This year's Pavilion will take visitors beneath the Serpentine's lawn to explore the hidden history of its previous Pavilions. Eleven columns characterising each past Pavilion, and a twelfth column representing the current structure, will support a floating platform roof 1.4 metres above ground. The Pavilion's interior will be clad in cork, a sustainable building material chosen for its unique qualities and to echo the excavated earth. Taking an archaeological approach, the architects have created a design that will inspire visitors to look beneath the surface of the park as well as back in time across the ghosts of the earlier structures.
"Our path to an alternative solution involves digging down some five feet into the soil of the park until we reach the groundwater," say Herzog & de Meuron and Ai Weiwei. "There we dig a waterhole, a kind of well, to collect all of the London rain that falls in the area of the Pavilion. In that way we incorporate an otherwise invisible aspect of reality in the park – the water under the ground – into our Pavilion. As we dig down into the earth we encounter a diversity of constructed realities such as telephone cables and former foundations."

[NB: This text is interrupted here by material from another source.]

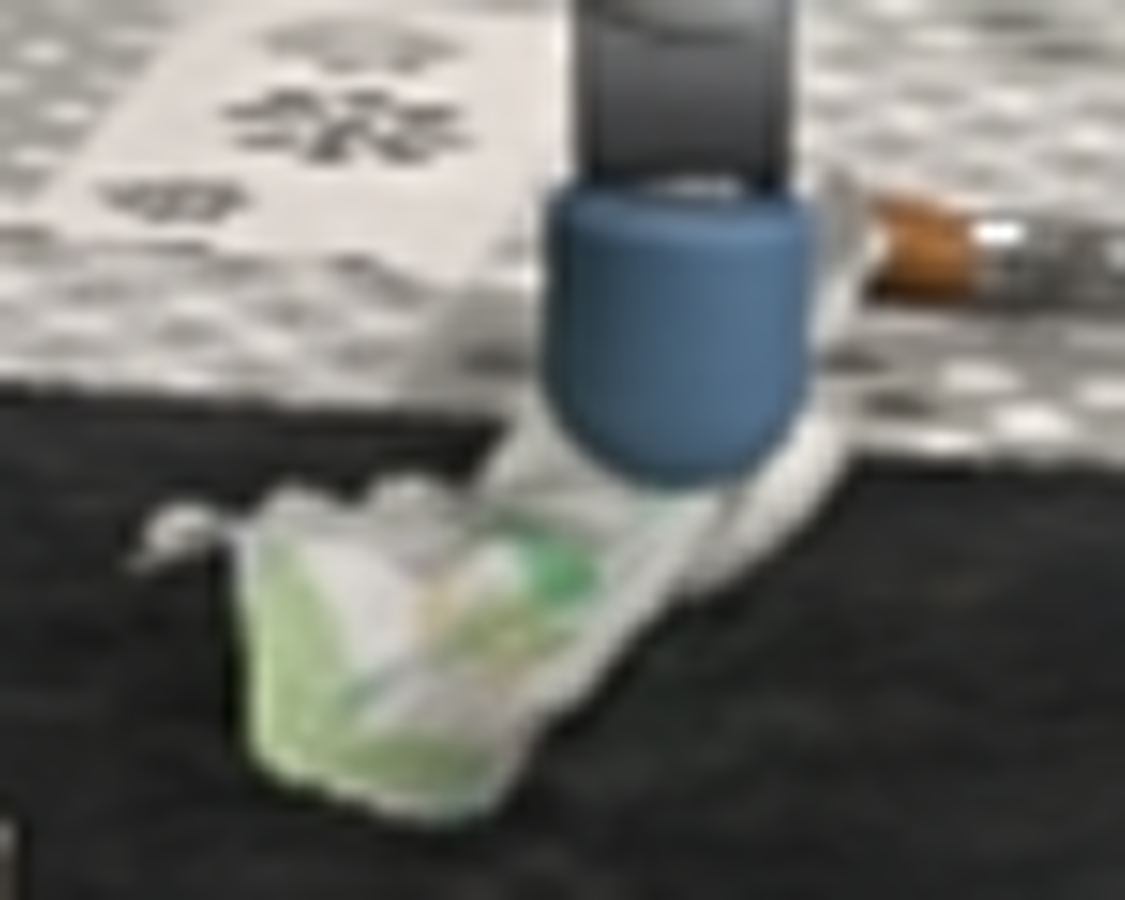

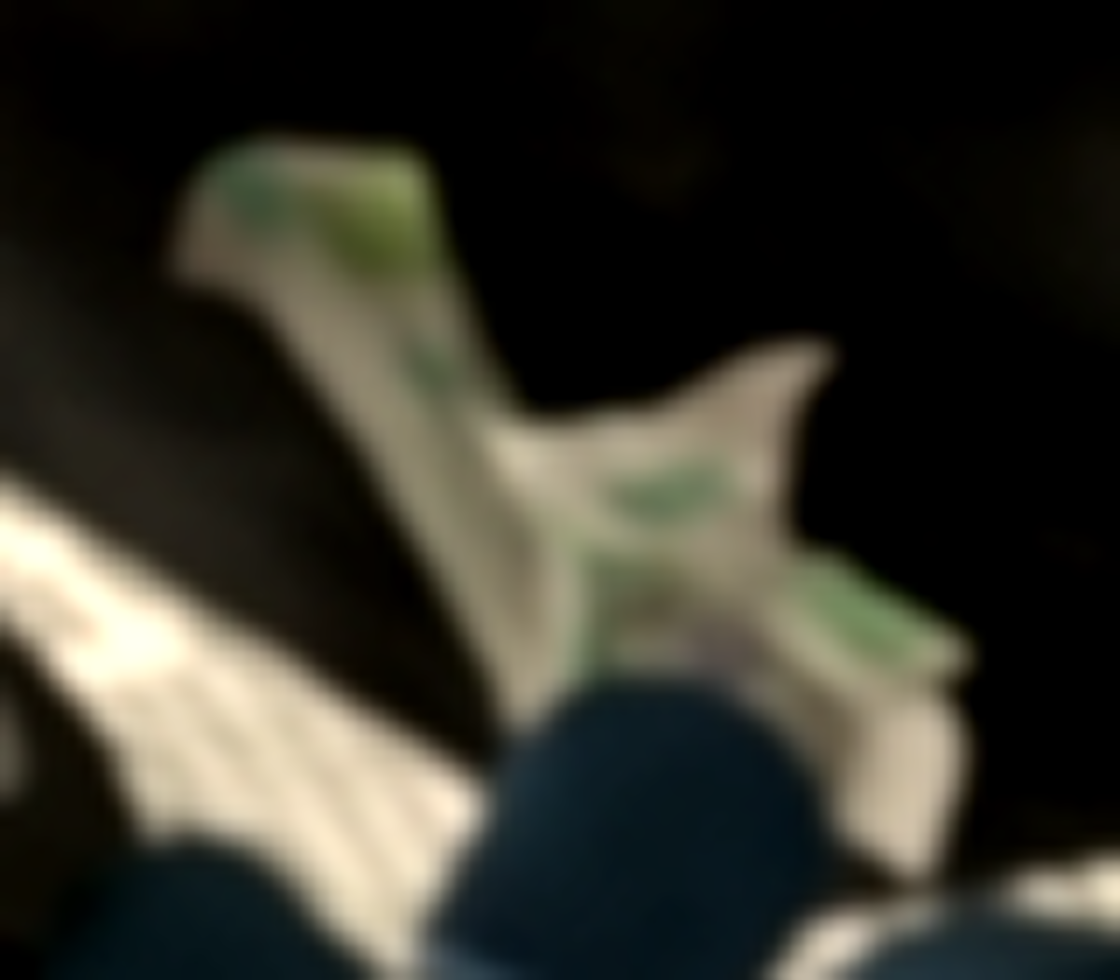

"All of these foundations will now be uncovered and reconstructed," they continue. "The old foundations form a jumble of convoluted lines, like a sewing pattern. A distinctive landscape emerges out of the reconstructed foundations which is unlike anything we could have invented; its form and shape is actually a serendipitous gift. The three-dimensional reality of this landscape is astonishing and it is also the perfect place to sit, stand, lie down or just look and be amazed. In other words, the ideal environment for continuing to do what visitors have been doing in the Serpentine Gallery Pavilions over the past eleven years – and a discovery for the many new visitors anticipated for the London 2012 Olympic Games."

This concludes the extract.